Phytochrome

Phytochrome is a photoreceptor, a pigment that plants use to detect light. It is sensitive to light in the red and far-red region of the visible spectrum. It has been found in all higher plants, most other plants and many bacteria. Many flowering plants use it to regulate the time of flowering based on the length of day and night (photoperiodism) and to set circadian rhythms. It also regulates other responses including the germination of seeds, elongation of seedlings, the size, shape and number of leaves, the synthesis of chlorophyll, and the straightening of the epicotyl or hypocotyl hook of dicot seedlings.

Other plant photoreceptors include cryptochromes and phototropins, which are sensitive to light in the blue and ultra-violet regions of the spectrum.

Contents

Isoforms

There are two isoforms of phytochrome - Pr and Pfr. The Pr isoform absorbs red light (at 660nm) while the Pfr isoform absorbs far-red light (at 730nm). Absorption of light causes phytochrome to inter-convert. Hence, red light makes Pfr, far-red light makes Pr.

Phytochrome is made by the plant in the Pr form. Since daylight contains a lot of red light, during the day phytochrome is mostly converted to the Pfr form. At night, phytochrome will slowly convert back to the Pr form. Treatment with far-red light will also convert Pfr back to Pr. Since plants use red light for photosynthesis, and reflect and transmit far-red light, the shade of other plants also can make Pfr into Pr, triggering a response called shade avoidance.

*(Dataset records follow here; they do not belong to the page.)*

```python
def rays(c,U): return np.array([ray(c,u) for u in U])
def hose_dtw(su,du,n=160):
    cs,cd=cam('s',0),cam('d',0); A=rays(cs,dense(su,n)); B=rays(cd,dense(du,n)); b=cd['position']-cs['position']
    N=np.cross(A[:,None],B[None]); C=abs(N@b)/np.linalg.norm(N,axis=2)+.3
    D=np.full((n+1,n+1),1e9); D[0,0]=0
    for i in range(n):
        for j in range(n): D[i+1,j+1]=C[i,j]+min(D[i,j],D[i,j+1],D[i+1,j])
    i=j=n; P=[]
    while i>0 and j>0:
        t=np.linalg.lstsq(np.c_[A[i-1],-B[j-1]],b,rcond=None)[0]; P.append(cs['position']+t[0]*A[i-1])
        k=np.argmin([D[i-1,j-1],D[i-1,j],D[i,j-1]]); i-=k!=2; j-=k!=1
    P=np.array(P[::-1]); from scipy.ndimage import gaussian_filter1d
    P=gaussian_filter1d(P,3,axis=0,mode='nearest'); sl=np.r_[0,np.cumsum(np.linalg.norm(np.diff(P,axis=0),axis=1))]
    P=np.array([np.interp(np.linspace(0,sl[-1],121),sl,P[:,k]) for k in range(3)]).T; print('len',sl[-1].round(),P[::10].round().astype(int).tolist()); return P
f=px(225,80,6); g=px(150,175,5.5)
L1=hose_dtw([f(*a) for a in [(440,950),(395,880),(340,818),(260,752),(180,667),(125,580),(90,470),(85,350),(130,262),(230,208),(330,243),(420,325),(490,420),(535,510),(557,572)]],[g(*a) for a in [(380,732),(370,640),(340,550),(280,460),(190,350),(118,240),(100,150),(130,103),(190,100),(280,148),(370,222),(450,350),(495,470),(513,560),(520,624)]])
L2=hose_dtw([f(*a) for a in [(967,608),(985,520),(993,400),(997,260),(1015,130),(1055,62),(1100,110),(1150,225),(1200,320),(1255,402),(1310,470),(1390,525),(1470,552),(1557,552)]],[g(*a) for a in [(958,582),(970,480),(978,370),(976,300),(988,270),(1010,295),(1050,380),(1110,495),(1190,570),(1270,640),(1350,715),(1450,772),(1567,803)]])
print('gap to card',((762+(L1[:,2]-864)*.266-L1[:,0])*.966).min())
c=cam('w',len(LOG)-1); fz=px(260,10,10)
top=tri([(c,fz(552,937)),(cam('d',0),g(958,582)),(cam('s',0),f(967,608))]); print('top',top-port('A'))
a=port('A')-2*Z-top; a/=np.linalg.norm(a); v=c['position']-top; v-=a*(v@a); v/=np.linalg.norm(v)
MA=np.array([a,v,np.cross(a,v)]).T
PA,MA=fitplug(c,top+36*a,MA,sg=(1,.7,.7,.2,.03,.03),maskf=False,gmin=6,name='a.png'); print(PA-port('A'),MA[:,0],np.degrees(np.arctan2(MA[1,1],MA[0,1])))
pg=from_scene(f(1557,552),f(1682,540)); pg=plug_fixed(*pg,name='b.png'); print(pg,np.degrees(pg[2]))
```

In most plants, a suitable concentration of Pfr stimulates or inhibits physiological processes, such as those mentioned in the above examples. Thus Pfr is considered the active form of the pigment.

Biochemistry

Chemically, phytochrome consists of a chromophore consisting of a single molecule with an open chain of four pyrrole rings, bonded to a protein. It is the chromophore that absorbs light, and as a result changes conformation, thereby also affecting the conformation of the attached protein, changing it from one isoform to the other.

The phytochrome chromophore is usually called phytochromobilin, and is closely related to phycocyanobilin (the chromophore of the phycobilin pigment used by cyanobacteria and red algae to capture light for photosynthesis) and to the bile pigment bilirubin (whose structure is also affected by light exposure, a fact exploited in the phototherapy of jaundiced newborns).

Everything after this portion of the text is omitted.